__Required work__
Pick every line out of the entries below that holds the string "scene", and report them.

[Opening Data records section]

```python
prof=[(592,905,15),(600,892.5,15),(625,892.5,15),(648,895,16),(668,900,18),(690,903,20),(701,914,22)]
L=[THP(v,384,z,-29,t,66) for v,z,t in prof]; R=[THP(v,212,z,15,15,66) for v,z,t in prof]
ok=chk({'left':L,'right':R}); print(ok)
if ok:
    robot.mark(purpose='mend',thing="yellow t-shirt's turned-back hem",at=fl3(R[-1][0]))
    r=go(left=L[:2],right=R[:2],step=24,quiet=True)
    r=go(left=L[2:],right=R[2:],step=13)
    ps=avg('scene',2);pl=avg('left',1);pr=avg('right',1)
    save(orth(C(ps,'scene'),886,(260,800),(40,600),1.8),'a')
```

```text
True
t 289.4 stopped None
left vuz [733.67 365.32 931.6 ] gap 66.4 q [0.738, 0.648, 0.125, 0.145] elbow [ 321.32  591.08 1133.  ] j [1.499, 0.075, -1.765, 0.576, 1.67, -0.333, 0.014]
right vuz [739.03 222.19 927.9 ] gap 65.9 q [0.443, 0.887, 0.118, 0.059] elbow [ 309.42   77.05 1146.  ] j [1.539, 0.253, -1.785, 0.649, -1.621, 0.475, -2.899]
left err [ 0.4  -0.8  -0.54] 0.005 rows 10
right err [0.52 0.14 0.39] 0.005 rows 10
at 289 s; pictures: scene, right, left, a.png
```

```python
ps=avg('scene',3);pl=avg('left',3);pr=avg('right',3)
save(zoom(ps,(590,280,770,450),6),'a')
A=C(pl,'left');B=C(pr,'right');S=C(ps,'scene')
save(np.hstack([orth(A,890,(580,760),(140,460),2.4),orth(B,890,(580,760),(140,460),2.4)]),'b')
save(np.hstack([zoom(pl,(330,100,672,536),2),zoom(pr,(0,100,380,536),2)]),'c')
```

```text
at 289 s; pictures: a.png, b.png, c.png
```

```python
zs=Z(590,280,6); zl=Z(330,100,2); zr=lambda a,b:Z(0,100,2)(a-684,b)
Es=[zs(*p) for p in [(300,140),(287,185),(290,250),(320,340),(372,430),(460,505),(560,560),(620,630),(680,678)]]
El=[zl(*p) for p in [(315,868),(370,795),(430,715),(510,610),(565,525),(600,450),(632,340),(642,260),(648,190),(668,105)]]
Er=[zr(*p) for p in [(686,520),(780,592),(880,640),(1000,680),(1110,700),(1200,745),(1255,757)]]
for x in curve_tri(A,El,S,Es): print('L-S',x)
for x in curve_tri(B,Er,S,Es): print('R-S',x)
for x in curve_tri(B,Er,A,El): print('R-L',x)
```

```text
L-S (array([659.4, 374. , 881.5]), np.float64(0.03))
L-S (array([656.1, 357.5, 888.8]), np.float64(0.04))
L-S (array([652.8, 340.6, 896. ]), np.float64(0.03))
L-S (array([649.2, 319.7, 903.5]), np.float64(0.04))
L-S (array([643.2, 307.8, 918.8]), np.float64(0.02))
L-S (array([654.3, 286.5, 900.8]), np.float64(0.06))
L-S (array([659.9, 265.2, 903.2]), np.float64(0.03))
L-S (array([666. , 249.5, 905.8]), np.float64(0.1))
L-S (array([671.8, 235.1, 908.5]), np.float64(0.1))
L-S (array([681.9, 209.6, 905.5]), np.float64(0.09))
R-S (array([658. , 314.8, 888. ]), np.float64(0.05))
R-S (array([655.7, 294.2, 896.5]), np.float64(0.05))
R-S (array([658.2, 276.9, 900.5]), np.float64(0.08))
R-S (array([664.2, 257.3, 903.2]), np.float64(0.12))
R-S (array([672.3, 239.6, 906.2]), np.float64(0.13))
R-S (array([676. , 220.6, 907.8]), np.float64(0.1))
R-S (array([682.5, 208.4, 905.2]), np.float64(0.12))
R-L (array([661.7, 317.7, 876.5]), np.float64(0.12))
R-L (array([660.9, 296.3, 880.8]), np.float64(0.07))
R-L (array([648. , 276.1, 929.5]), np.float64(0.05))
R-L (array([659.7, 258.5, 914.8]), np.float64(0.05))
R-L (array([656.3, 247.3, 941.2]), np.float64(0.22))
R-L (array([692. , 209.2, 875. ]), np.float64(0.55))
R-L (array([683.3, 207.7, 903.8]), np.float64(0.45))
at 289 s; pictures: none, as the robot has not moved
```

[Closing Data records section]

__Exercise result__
    ps=avg('scene',2);pl=avg('left',1);pr=avg('right',1)
    save(orth(C(ps,'scene'),886,(260,800),(40,600),1.8),'a')
at 289 s; pictures: scene, right, left, a.png
ps=avg('scene',3);pl=avg('left',3);pr=avg('right',3)
A=C(pl,'left');B=C(pr,'right');S=C(ps,'scene')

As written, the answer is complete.